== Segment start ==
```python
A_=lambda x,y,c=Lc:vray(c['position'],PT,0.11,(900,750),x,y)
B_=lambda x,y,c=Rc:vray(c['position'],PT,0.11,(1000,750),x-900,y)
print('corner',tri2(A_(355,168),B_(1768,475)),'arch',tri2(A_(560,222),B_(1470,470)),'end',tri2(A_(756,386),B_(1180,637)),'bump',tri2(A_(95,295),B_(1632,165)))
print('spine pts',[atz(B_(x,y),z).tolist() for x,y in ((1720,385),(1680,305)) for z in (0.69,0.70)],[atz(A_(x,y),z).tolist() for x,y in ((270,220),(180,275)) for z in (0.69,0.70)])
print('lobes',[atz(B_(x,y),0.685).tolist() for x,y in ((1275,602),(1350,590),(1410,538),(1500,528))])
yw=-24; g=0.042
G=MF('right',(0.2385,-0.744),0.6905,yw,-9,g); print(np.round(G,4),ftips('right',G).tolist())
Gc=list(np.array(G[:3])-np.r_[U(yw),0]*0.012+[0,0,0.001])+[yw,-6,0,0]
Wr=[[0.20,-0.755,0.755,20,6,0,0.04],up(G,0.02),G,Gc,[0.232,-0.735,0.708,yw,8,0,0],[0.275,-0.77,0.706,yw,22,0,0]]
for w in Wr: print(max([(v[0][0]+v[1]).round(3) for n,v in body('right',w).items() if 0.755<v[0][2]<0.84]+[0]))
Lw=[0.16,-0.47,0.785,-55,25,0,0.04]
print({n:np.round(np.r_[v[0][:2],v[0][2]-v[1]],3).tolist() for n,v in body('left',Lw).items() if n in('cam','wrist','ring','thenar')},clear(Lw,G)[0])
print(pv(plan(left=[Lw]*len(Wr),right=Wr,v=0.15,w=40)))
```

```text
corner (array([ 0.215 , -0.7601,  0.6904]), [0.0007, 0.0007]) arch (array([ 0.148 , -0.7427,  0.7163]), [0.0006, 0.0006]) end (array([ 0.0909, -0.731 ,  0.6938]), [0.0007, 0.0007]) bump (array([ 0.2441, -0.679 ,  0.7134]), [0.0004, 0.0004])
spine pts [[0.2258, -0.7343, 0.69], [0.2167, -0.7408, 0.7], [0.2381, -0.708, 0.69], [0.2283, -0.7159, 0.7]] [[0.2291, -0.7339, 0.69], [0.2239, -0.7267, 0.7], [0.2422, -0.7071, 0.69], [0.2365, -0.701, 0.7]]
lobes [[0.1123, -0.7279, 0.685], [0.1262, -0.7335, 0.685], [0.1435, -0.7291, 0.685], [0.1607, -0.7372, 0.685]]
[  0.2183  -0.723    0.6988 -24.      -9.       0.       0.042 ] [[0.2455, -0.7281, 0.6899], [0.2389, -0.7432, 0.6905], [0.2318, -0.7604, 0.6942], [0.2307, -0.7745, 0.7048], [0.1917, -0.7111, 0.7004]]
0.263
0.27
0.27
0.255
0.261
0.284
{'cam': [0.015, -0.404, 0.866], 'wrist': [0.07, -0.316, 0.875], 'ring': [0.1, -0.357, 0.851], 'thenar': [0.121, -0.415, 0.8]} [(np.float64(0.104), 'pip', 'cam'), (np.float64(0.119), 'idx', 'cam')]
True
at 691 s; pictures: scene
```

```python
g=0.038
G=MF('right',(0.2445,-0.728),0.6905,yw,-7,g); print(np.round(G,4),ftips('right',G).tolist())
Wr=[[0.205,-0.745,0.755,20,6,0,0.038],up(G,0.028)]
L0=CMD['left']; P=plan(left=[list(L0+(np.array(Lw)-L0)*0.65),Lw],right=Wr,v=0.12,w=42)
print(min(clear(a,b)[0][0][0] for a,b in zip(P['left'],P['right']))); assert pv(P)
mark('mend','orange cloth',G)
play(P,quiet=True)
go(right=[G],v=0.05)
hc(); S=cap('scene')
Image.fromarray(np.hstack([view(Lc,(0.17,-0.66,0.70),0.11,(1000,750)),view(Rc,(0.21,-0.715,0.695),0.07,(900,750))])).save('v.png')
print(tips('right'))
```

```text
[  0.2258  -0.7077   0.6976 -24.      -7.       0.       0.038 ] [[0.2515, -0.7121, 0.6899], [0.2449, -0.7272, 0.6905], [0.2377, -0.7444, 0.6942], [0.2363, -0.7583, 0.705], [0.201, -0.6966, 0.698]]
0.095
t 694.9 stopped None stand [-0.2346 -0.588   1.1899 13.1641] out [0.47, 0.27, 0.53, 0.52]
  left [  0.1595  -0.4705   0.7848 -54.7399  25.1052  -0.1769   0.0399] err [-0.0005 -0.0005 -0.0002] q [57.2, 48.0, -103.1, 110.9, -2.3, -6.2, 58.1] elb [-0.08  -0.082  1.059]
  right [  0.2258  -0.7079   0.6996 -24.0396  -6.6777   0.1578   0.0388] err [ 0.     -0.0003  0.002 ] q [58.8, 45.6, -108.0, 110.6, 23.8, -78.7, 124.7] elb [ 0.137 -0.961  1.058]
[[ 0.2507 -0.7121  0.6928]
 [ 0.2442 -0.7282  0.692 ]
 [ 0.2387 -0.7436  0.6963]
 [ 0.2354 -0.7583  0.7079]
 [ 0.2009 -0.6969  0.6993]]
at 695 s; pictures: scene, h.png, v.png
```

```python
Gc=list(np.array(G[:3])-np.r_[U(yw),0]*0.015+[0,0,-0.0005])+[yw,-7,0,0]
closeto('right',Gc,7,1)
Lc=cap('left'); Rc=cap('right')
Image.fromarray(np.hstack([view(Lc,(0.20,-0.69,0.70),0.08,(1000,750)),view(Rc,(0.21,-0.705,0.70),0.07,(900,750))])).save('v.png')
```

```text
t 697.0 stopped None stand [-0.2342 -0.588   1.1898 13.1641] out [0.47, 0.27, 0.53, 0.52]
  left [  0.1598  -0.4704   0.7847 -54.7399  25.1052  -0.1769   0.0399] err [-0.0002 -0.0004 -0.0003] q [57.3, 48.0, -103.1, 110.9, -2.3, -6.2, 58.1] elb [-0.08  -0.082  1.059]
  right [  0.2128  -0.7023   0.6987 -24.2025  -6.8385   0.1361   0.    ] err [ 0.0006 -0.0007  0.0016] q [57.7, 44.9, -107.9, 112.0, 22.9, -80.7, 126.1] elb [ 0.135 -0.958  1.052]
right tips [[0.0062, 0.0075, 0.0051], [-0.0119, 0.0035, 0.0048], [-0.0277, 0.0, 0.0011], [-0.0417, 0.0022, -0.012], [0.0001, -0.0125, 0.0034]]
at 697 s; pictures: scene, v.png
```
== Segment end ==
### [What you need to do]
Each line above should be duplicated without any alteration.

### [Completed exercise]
```python
A_=lambda x,y,c=Lc:vray(c['position'],PT,0.11,(900,750),x,y)
B_=lambda x,y,c=Rc:vray(c['position'],PT,0.11,(1000,750),x-900,y)
print('corner',tri2(A_(355,168),B_(1768,475)),'arch',tri2(A_(560,222),B_(1470,470)),'end',tri2(A_(756,386),B_(1180,637)),'bump',tri2(A_(95,295),B_(1632,165)))
print('spine pts',[atz(B_(x,y),z).tolist() for x,y in ((1720,385),(1680,305)) for z in (0.69,0.70)],[atz(A_(x,y),z).tolist() for x,y in ((270,220),(180,275)) for z in (0.69,0.70)])
print('lobes',[atz(B_(x,y),0.685).tolist() for x,y in ((1275,602),(1350,590),(1410,538),(1500,528))])
yw=-24; g=0.042
G=MF('right',(0.2385,-0.744),0.6905,yw,-9,g); print(np.round(G,4),ftips('right',G).tolist())
Gc=list(np.array(G[:3])-np.r_[U(yw),0]*0.012+[0,0,0.001])+[yw,-6,0,0]
Wr=[[0.20,-0.755,0.755,20,6,0,0.04],up(G,0.02),G,Gc,[0.232,-0.735,0.708,yw,8,0,0],[0.275,-0.77,0.706,yw,22,0,0]]
for w in Wr: print(max([(v[0][0]+v[1]).round(3) for n,v in body('right',w).items() if 0.755<v[0][2]<0.84]+[0]))
Lw=[0.16,-0.47,0.785,-55,25,0,0.04]
print({n:np.round(np.r_[v[0][:2],v[0][2]-v[1]],3).tolist() for n,v in body('left',Lw).items() if n in('cam','wrist','ring','thenar')},clear(Lw,G)[0])
print(pv(plan(left=[Lw]*len(Wr),right=Wr,v=0.15,w=40)))
```

```text
corner (array([ 0.215 , -0.7601,  0.6904]), [0.0007, 0.0007]) arch (array([ 0.148 , -0.7427,  0.7163]), [0.0006, 0.0006]) end (array([ 0.0909, -0.731 ,  0.6938]), [0.0007, 0.0007]) bump (array([ 0.2441, -0.679 ,  0.7134]), [0.0004, 0.0004])
spine pts [[0.2258, -0.7343, 0.69], [0.2167, -0.7408, 0.7], [0.2381, -0.708, 0.69], [0.2283, -0.7159, 0.7]] [[0.2291, -0.7339, 0.69], [0.2239, -0.7267, 0.7], [0.2422, -0.7071, 0.69], [0.2365, -0.701, 0.7]]
lobes [[0.1123, -0.7279, 0.685], [0.1262, -0.7335, 0.685], [0.1435, -0.7291, 0.685], [0.1607, -0.7372, 0.685]]
[  0.2183  -0.723    0.6988 -24.      -9.       0.       0.042 ] [[0.2455, -0.7281, 0.6899], [0.2389, -0.7432, 0.6905], [0.2318, -0.7604, 0.6942], [0.2307, -0.7745, 0.7048], [0.1917, -0.7111, 0.7004]]
0.263
0.27
0.27
0.255
0.261
0.284
{'cam': [0.015, -0.404, 0.866], 'wrist': [0.07, -0.316, 0.875], 'ring': [0.1, -0.357, 0.851], 'thenar': [0.121, -0.415, 0.8]} [(np.float64(0.104), 'pip', 'cam'), (np.float64(0.119), 'idx', 'cam')]
True
at 691 s; pictures: scene
```

```python
g=0.038
G=MF('right',(0.2445,-0.728),0.6905,yw,-7,g); print(np.round(G,4),ftips('right',G).tolist())
Wr=[[0.205,-0.745,0.755,20,6,0,0.038],up(G,0.028)]
L0=CMD['left']; P=plan(left=[list(L0+(np.array(Lw)-L0)*0.65),Lw],right=Wr,v=0.12,w=42)
print(min(clear(a,b)[0][0][0] for a,b in zip(P['left'],P['right']))); assert pv(P)
mark('mend','orange cloth',G)
play(P,quiet=True)
go(right=[G],v=0.05)
hc(); S=cap('scene')
Image.fromarray(np.hstack([view(Lc,(0.17,-0.66,0.70),0.11,(1000,750)),view(Rc,(0.21,-0.715,0.695),0.07,(900,750))])).save('v.png')
print(tips('right'))
```

```text
[  0.2258  -0.7077   0.6976 -24.      -7.       0.       0.038 ] [[0.2515, -0.7121, 0.6899], [0.2449, -0.7272, 0.6905], [0.2377, -0.7444, 0.6942], [0.2363, -0.7583, 0.705], [0.201, -0.6966, 0.698]]
0.095
t 694.9 stopped None stand [-0.2346 -0.588   1.1899 13.1641] out [0.47, 0.27, 0.53, 0.52]
  left [  0.1595  -0.4705   0.7848 -54.7399  25.1052  -0.1769   0.0399] err [-0.0005 -0.0005 -0.0002] q [57.2, 48.0, -103.1, 110.9, -2.3, -6.2, 58.1] elb [-0.08  -0.082  1.059]
  right [  0.2258  -0.7079   0.6996 -24.0396  -6.6777   0.1578   0.0388] err [ 0.     -0.0003  0.002 ] q [58.8, 45.6, -108.0, 110.6, 23.8, -78.7, 124.7] elb [ 0.137 -0.961  1.058]
[[ 0.2507 -0.7121  0.6928]
 [ 0.2442 -0.7282  0.692 ]
 [ 0.2387 -0.7436  0.6963]
 [ 0.2354 -0.7583  0.7079]
 [ 0.2009 -0.6969  0.6993]]
at 695 s; pictures: scene, h.png, v.png
```

```python
Gc=list(np.array(G[:3])-np.r_[U(yw),0]*0.015+[0,0,-0.0005])+[yw,-7,0,0]
closeto('right',Gc,7,1)
Lc=cap('left'); Rc=cap('right')
Image.fromarray(np.hstack([view(Lc,(0.20,-0.69,0.70),0.08,(1000,750)),view(Rc,(0.21,-0.705,0.70),0.07,(900,750))])).save('v.png')
```

```text
t 697.0 stopped None stand [-0.2342 -0.588   1.1898 13.1641] out [0.47, 0.27, 0.53, 0.52]
  left [  0.1598  -0.4704   0.7847 -54.7399  25.1052  -0.1769   0.0399] err [-0.0002 -0.0004 -0.0003] q [57.3, 48.0, -103.1, 110.9, -2.3, -6.2, 58.1] elb [-0.08  -0.082  1.059]
  right [  0.2128  -0.7023   0.6987 -24.2025  -6.8385   0.1361   0.    ] err [ 0.0006 -0.0007  0.0016] q [57.7, 44.9, -107.9, 112.0, 22.9, -80.7, 126.1] elb [ 0.135 -0.958  1.052]
right tips [[0.0062, 0.0075, 0.0051], [-0.0119, 0.0035, 0.0048], [-0.0277, 0.0, 0.0011], [-0.0417, 0.0022, -0.012], [0.0001, -0.0125, 0.0034]]
at 697 s; pictures: scene, v.png
```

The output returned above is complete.